As regards global markets, Asian indices across the board closed higher today while the European indices have opened in the green. The rupee was trading at Rs 53.22 to the dollar at the time of writing.

Steel Authority of India has decided to focus on expansion and capacity addition in its Rs 700 bn growth plan. The company will also shift its focus to increase the share of value-added products from 39% to around 55% in the next two years. With the completion of current phase of modernisation, the share of value-added products is likely to increase to around 50-55% of the company's total production.

SAIL's operating profits took a hit to the tune of 13.9%.YoY during the September quarter. The reason for the decline was the increase in the raw material costs. Coking coal, a key raw material used to make steel, surged 40% during the period, compared with a 14% increase in the price of steel hot-rolled coils. The management expects steel demand to pick up in the second half of this fiscal but at a slower pace as compared to last year due to rising interest rate which has lowered steel demand from auto and infrastructure companies. The steelmaker plans to spend Rs 700 bn on capacity expansion projects as part of a programme to swell total capacity at its five integrated plants to 21.4 m tonnes by March 2013.

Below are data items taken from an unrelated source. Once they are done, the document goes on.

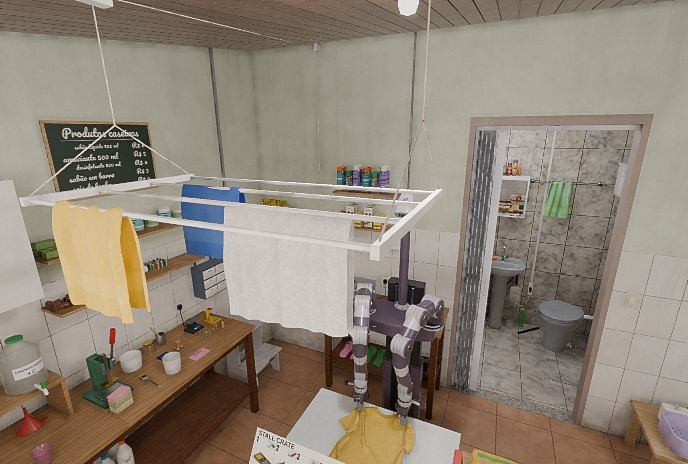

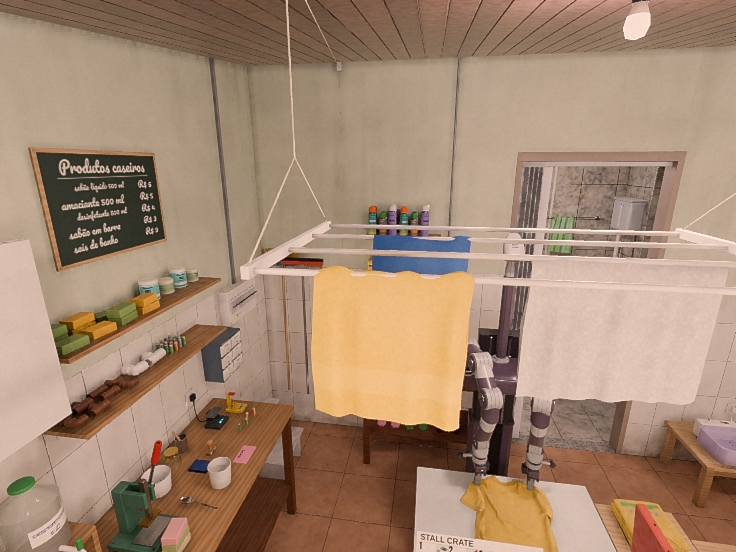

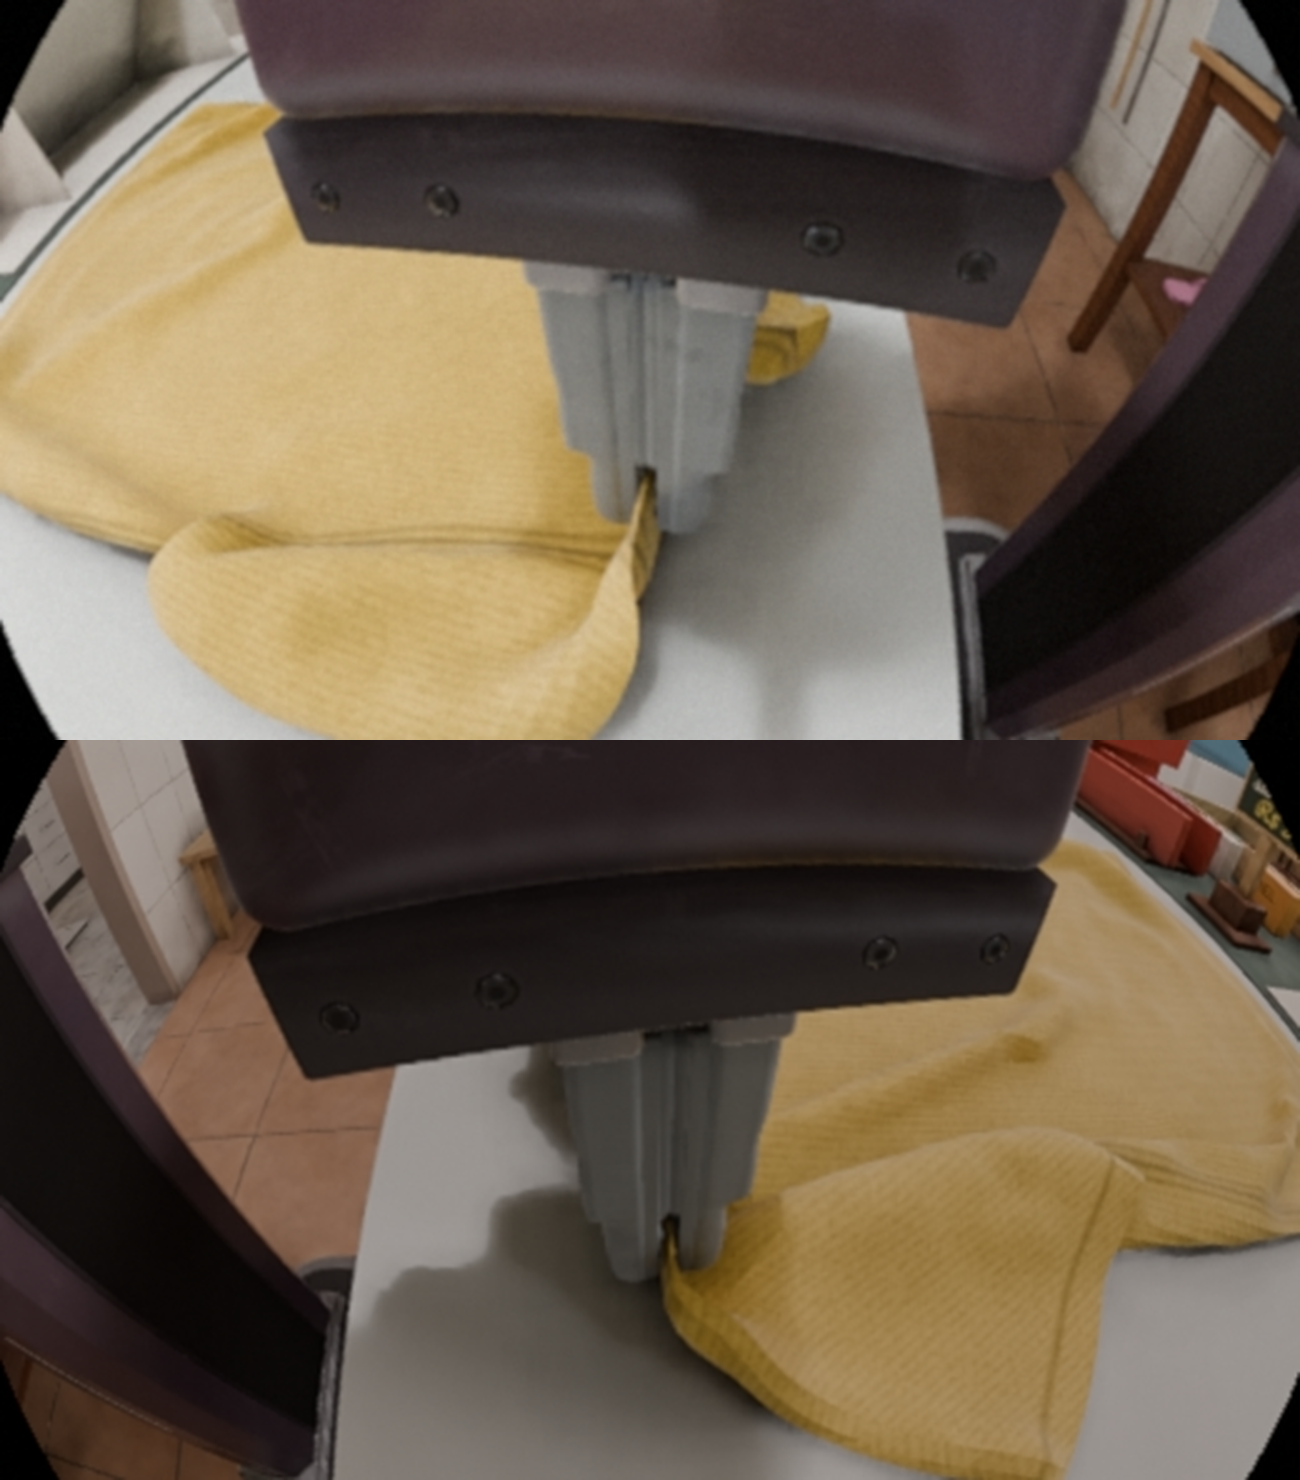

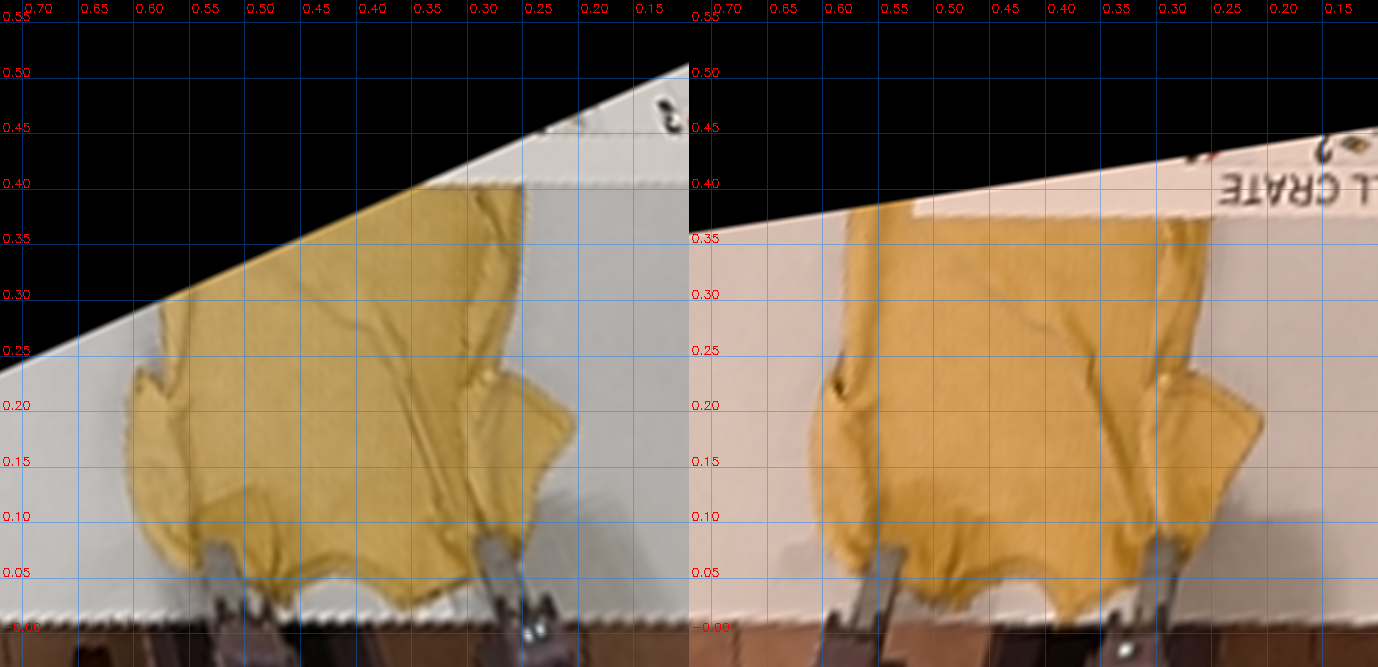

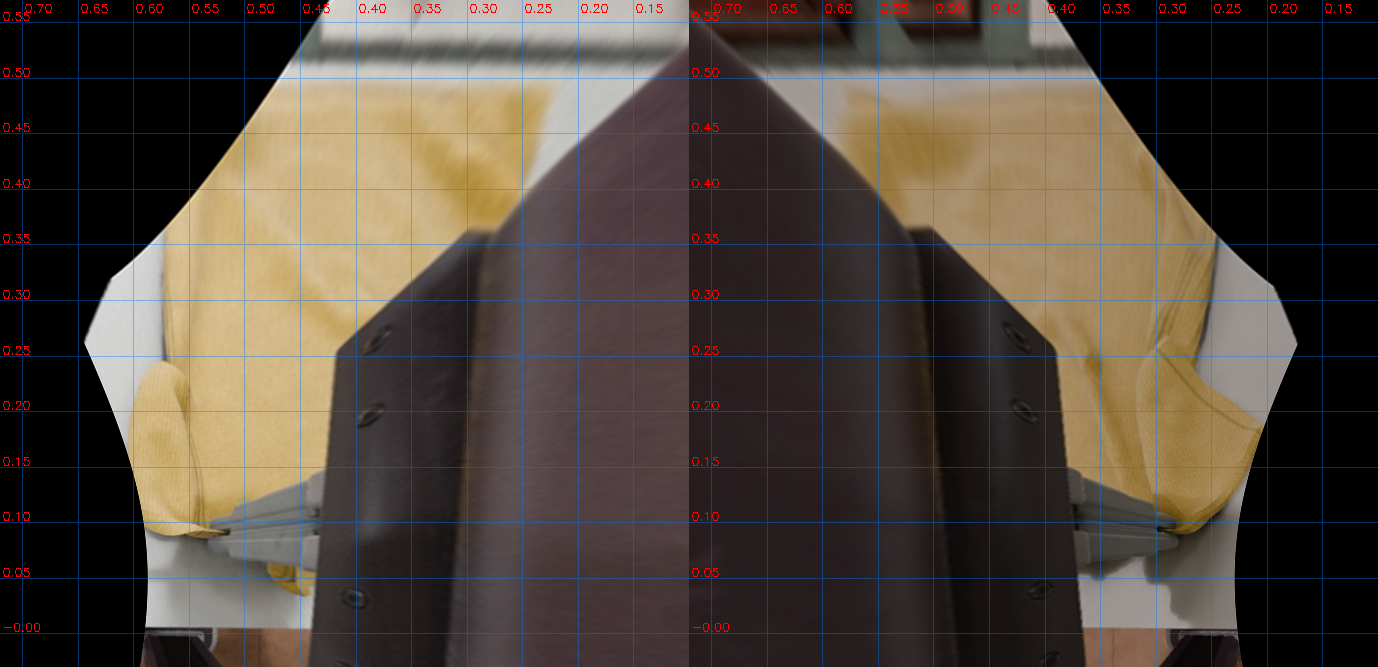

Ashok Leyland, the country's second largest commercial vehicle maker, has reported an increase of 20% YoY in its December 2011 sales to 9,088 units as against 7,568 units in a year ago period. The company's total sales were boosted by robust sales of newly launched light commercial vehicle Dost. Sales of Dost, which was launched in October 2011, were pegged at 1,099 units in December 2011.

ALL's operating margins shrunk marginally by 0.5% during the quarter largely on account of a rise in both staff costs and other expenditure (as percentage of sales). The company's management expects the auto industry to grow at a muted pace of 7-8% YoY in FY12. As for the operating margins going forward, the management believes that ALL will be able to clock margins in excess of 10% going forward.